Bu geçici çözüm, Telif Hakkı Bürosu ve Adalet Bakanlığı tarafından Led Zeppelin temyiz başvurusunda sunulan ortak bir brifingde önerildi. Her ne kadar Yapılandırılmış Varlık Satışları’nın mahkeme belgeleri, Rolling Stones’un “Sympathy for the Devil” şarkısının müzik yayıncısının 1988’de bu parçanın 1968 stüdyo kaydını yeni bir “aranjman”ı kapsamak üzere sunduğunu belirtmesine rağmen o zamanlar görünüşe göre çok az biliniyordu.
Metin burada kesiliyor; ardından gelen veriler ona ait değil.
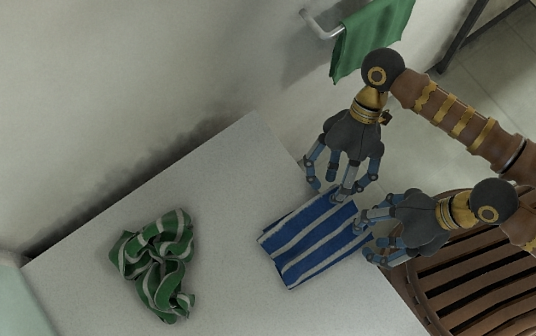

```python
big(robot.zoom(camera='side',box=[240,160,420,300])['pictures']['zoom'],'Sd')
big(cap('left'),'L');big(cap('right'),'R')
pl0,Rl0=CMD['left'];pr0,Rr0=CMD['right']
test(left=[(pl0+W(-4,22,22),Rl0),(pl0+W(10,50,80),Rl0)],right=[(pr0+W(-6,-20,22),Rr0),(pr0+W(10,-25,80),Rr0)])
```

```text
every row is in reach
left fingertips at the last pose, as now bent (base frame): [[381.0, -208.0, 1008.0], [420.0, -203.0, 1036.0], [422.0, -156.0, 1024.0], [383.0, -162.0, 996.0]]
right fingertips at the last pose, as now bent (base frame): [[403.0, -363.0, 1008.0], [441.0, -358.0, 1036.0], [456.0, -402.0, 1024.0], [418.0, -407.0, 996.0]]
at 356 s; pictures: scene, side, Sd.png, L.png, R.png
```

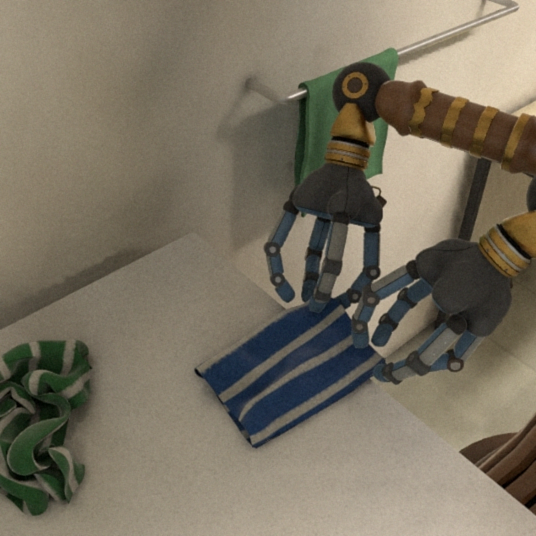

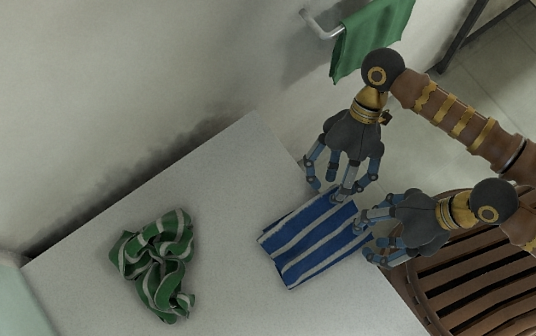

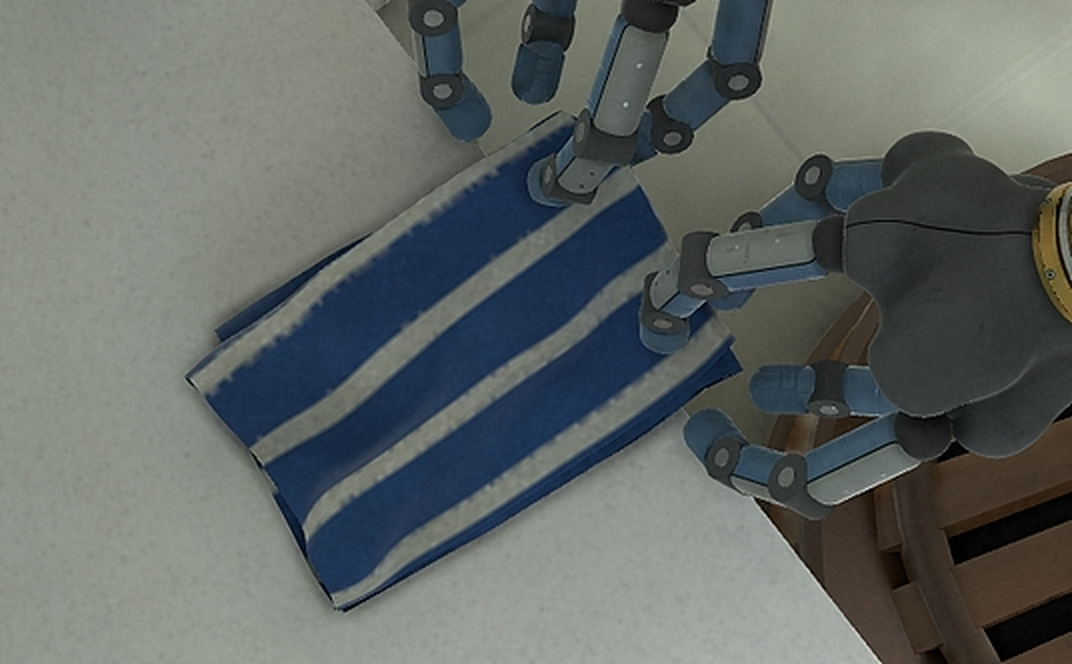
Yapılandırılmış Varlık Satışlarından Pullman, Led Zeppelin itirazı sırasında bu geçici çözümün tartışılmasının, onu “Let’s Get It On” kaydını, mevduat kopyasında olmayan tüm kompozisyon unsurlarını kapsayacak şekilde 2020’de yeni bir kayıt olarak sunmaya yönelttiğini söyledi. Sheeran’ın “Thinking Out Loud” şarkısına karşı çıkacak bir anlaşmazlıkta daha fazla cephane olabilir.

İşe yarayabilir mi? Şu ana kadar bu konu mahkemeler tarafından incelenmedi.

Kredi: Rob Verhorst/Redferns, Getty Images aracılığıyla (Marvin Gaye fotoğrafı); Hadi Başlayalım: Marvin Gaye ve Ed Townsend tarafından yazılmıştır; Boğa: Randy Wolfe, diğer adıyla Randy California tarafından yazılmıştır (müzik notaları)

Haberois Editör

Türkiye'nin bir numaralı haber platformu olan Haberois, okuyucularına en güncel son dakika haberlerini tarafsız olarak sunar.